The two talk about the trip in the Marchon website video.

Their sponsor was Unite for Sight, a New Haven, Conn., charity that coordinates volunteer trips worldwide.

They delivered new equipment and supplies to the North Western Eye Clinic, and performed surgery on patients to restore their sight.

The delivery included equipment for performing phacoemulsification, which Dr. D'Aversa used to train the clinic's director, Dr. Michael Gyasi, in cataract surgery techniques that require smaller incisions with quicker recoveries, Marchon said.

“Prior to our trip, Dr. Gyasi was performing large-incision surgery on his patients which usually requires longer healing times,” D’Aversa said in a Monday news release. Now Gyasi is the second surgeon in Ghana able to perform the phaco procedure, he said.

The African clinic's phaco machine was donated by Island Eye Surgicenter, of Carle Place, D'Aversa said.

Other companies donated lenses and medical supplies. D'Aversa's clients and their families held fundraisers, and one grade-school student collected hundreds of pairs of eyeglasses by putting donation boxes in stores and going door to door.

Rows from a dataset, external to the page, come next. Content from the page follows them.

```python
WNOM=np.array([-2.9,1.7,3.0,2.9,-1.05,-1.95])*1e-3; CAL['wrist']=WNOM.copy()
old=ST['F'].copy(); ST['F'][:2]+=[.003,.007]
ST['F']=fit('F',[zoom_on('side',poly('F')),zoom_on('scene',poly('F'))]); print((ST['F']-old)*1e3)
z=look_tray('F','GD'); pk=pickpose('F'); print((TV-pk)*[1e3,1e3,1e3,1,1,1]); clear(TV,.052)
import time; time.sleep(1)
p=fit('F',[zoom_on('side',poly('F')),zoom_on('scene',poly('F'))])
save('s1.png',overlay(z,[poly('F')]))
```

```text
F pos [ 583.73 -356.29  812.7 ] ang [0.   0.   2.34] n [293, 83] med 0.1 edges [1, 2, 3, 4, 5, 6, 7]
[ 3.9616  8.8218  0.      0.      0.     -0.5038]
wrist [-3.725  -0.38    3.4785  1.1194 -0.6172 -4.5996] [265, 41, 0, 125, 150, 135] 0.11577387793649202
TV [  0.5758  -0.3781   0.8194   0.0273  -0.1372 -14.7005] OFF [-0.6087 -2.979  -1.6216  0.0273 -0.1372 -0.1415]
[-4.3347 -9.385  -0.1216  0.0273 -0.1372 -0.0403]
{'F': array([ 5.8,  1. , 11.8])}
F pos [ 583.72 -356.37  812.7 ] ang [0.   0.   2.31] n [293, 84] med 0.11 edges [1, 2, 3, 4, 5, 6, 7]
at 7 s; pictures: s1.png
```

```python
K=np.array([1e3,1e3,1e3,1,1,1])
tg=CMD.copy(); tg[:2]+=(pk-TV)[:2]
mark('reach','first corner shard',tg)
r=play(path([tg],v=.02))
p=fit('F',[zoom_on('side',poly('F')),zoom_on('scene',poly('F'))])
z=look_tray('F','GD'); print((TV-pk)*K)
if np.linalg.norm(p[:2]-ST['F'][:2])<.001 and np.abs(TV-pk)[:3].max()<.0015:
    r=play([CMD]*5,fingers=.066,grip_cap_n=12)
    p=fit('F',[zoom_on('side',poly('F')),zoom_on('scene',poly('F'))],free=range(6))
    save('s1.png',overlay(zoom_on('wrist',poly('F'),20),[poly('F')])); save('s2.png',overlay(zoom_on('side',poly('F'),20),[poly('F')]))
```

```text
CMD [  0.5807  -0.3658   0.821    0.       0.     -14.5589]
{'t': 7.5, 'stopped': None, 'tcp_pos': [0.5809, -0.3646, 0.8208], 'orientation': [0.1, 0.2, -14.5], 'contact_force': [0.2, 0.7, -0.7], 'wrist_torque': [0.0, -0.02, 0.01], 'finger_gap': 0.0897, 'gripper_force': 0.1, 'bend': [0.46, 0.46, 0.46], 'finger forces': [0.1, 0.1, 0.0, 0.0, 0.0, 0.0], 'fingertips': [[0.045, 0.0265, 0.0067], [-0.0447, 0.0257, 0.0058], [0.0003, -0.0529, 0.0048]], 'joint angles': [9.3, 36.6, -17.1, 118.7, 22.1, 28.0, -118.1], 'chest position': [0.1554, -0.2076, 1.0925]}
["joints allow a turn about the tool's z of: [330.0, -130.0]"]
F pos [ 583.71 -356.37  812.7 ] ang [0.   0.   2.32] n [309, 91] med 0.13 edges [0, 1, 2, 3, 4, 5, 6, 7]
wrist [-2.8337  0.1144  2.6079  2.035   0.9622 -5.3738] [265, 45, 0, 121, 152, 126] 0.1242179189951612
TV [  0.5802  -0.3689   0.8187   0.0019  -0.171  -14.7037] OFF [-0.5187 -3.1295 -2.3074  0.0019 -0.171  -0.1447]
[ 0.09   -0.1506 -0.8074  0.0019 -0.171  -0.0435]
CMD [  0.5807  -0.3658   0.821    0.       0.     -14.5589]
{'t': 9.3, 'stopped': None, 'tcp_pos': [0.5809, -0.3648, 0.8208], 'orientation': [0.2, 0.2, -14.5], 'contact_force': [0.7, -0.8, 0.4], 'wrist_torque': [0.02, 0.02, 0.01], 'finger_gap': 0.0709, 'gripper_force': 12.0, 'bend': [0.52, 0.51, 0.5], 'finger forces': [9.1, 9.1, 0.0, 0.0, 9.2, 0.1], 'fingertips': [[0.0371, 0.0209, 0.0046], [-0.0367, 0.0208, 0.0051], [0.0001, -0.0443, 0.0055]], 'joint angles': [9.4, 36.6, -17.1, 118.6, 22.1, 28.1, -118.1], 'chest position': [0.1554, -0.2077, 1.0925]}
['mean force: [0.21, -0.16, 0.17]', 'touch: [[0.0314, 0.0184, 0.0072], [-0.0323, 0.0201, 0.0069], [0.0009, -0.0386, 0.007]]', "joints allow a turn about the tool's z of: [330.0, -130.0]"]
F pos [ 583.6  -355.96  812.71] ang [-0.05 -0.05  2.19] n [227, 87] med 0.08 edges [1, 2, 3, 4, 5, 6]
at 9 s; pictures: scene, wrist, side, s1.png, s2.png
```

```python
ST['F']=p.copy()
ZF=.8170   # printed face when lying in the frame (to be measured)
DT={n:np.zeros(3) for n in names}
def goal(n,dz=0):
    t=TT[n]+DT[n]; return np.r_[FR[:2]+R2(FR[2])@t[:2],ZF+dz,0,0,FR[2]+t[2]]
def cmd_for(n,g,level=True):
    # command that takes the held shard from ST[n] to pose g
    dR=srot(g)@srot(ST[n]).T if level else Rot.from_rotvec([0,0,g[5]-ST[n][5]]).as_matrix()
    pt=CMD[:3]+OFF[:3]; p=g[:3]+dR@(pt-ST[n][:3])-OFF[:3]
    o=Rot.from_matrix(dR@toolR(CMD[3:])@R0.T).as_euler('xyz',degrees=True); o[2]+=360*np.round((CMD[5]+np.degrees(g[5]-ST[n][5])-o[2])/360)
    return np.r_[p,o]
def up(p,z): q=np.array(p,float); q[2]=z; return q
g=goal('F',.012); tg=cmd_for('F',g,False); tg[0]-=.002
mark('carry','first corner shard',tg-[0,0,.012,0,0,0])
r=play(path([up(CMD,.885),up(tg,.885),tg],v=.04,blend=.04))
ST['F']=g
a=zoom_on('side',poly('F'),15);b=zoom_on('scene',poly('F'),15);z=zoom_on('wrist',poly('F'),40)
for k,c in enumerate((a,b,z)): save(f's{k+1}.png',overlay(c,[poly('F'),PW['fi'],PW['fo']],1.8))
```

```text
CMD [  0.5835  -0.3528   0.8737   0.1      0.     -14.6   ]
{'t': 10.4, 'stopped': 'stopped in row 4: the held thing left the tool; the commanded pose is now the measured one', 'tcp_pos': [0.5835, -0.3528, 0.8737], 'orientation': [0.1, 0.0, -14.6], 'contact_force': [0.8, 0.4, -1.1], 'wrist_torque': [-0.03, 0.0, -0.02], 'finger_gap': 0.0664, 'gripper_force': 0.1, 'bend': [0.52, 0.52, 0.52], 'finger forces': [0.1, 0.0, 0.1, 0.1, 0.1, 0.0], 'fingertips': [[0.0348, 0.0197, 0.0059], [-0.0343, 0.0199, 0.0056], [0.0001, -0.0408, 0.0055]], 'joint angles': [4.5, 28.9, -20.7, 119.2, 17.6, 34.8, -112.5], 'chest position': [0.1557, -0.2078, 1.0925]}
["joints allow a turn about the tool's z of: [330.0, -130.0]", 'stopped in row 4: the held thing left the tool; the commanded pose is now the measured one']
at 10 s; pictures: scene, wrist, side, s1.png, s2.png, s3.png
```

“Without the support of so many, we never would have been able to carry out our mission,” D’Aversa said. OCLI, with a staff of 25 eye doctors and specialists, has offices in Rockville Centre, Lynbrook, Valley Stream, East Setauket, Manhasset, East Meadow, Port Jefferson, Inwood and Mineola.

Photo: Garden City eye surgeon Dr. Gerard D'Aversa and his daughter, Jaclyn, in an operating room at North Western Eye Clinic in Accra, Ghana.